Boulware v. United States - Oral Argument - January 08, 2008

Boulware v. United States

Media for Boulware v. United States

Audio Transcription for Opinion Announcement - March 03, 2008 in Boulware v. United States

Audio Transcription for Oral Argument - January 08, 2008 in Boulware v. United States

John G. Roberts, Jr.:

We'll hear argument next in Case 06-1509, Boulware v. United States.

Mr. Cline.

John D. Cline:

Mr. Chief Justice, and may it please the Court: Congress placed the phrase 301(a) of the Internal Revenue Code to make clear that the taxation rules in Section 301(c) do not apply to corporate payments that a shareholder receives in a nonshareholder capacity.

David H. Souter:

May I ask you a question which is going to come up sooner or later?

And it's kind of a threshold question.

So, if I may, let me interrupt you with it now.

You emphasize the significance of the limiting condition "with respect to the stock".

But before you get to that phrase, Section 301 refers to a distribution by the corporation.

And my question is this: Let's assume that we... we accept your... your position that the circuit was wrong in requiring an offer of proof of intent to return capital.

Isn't it also the case that you would still have an obligation, if you're going to take advantage of this section, to offer some evidence with respect to the fact that there was a corporate distribution involved?

And as I understand it, your evidence is or the Government's evidence and yours is that, you know, there was skimming, there was misdirection, et cetera, but there was no indication, there's no evidence that there was any distribution, in the normal sense of that word, by a corporation.

So it seems to me that if you... if you win the case in the sense of convincing us that the circuit was wrong with respect to the specific intent requirement, you would still be left without a defense because you have not come forward with any evidence that indicates a distribution.

Am I wrong?

John D. Cline:

Yes, Your Honor, I believe you are.

David H. Souter:

I thought you were going to say that.

John D. Cline:


Although I agree that the question of a distribution is important, and I think implicit in that question, in that term, although the courts have not addressed it, is some sort of corporate action.

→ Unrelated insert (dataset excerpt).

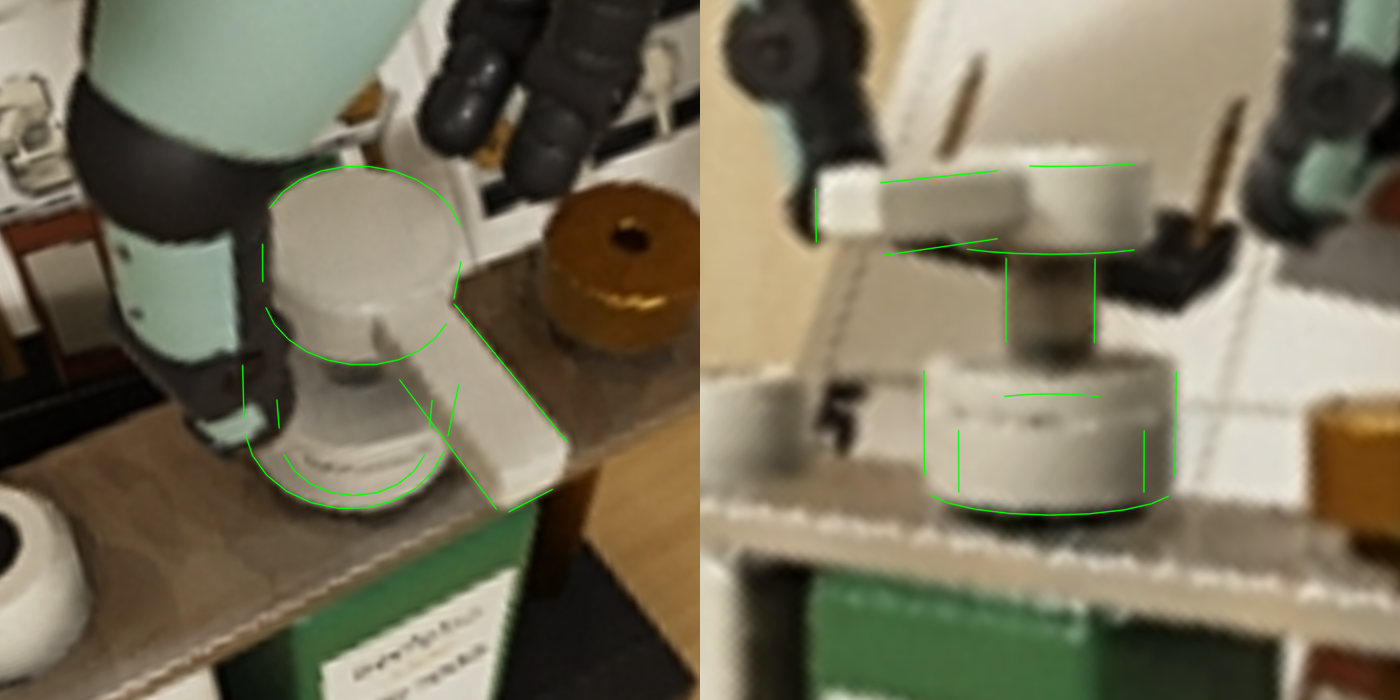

Where you have a controlling shareholder, as we do here with Mr. Boulware, who is a 50 percent share owner, he's the president, he's the founder, he dominates this company, his action is action on behalf of the corporation.

David H. Souter:

Well, it certainly can be, and there's no question about that, but isn't there some point of informality or some point, I guess, of formality or relevance to corporate practice that has to be reached?

In other words, he may keep lousy books, he may be very sloppy, but directing funds to one's girlfriend is not the act of a corporation.

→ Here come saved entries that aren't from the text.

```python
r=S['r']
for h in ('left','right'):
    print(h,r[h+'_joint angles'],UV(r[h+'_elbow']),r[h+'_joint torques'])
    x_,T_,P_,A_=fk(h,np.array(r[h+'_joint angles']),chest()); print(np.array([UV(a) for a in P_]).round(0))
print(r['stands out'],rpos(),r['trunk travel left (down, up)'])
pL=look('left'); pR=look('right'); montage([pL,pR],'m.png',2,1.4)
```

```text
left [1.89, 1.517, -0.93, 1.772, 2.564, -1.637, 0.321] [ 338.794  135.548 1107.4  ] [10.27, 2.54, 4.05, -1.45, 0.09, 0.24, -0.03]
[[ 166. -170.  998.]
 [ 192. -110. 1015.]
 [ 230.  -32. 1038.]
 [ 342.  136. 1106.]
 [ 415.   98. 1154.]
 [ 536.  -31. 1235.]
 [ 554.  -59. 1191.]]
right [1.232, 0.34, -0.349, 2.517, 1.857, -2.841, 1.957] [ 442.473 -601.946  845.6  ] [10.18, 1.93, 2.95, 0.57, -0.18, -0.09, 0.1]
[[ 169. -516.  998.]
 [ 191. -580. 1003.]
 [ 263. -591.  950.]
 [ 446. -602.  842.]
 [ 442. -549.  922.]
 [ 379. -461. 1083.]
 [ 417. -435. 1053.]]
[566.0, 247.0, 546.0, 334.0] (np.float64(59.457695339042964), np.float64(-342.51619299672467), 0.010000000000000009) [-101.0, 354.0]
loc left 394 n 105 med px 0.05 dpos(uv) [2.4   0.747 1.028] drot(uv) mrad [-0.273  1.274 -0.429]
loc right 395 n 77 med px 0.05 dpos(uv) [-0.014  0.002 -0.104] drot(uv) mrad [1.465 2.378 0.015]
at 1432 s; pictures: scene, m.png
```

And it seems to me that the kind of... of actions that he took to get or to direct the payment of moneys could not, by any stretch of the imagination, be regarded as an act of this corporation or of any corporation.

John D. Cline:

With respect, Justice Souter, Justice Souter, I disagree.

There are, I've discovered, hundreds of corporate diversion cases involving a very similar fact pattern and a very similar fact pattern to this, where have you a corporation that is really the creature of one person.

It's formed by one person.

He chose the corporate form, but in effect he is the corporation.

That's the case of Mr. Boulware and it's the case in a lot of these diversion cases, and--

David H. Souter:

Well, in this case, he's a 50 percent owner, as I understand it.

He formed the corporation, but isn't 50 percent of the stock owned by the trust for the love child of him and the girlfriend?

John D. Cline:

--It is indeed, although it's important to keep in mind that the girlfriend, according to the Government's evidence, received a very large chunk of this money.

So in effect what we have here is a situation where you not only have a 50 percent shareholder who dominates the corporation; the other 50 percent... the trustee for the other 50 percent shareholder is the recipient of the money and is certainly knowledgeable about most, if not all, of what's going on.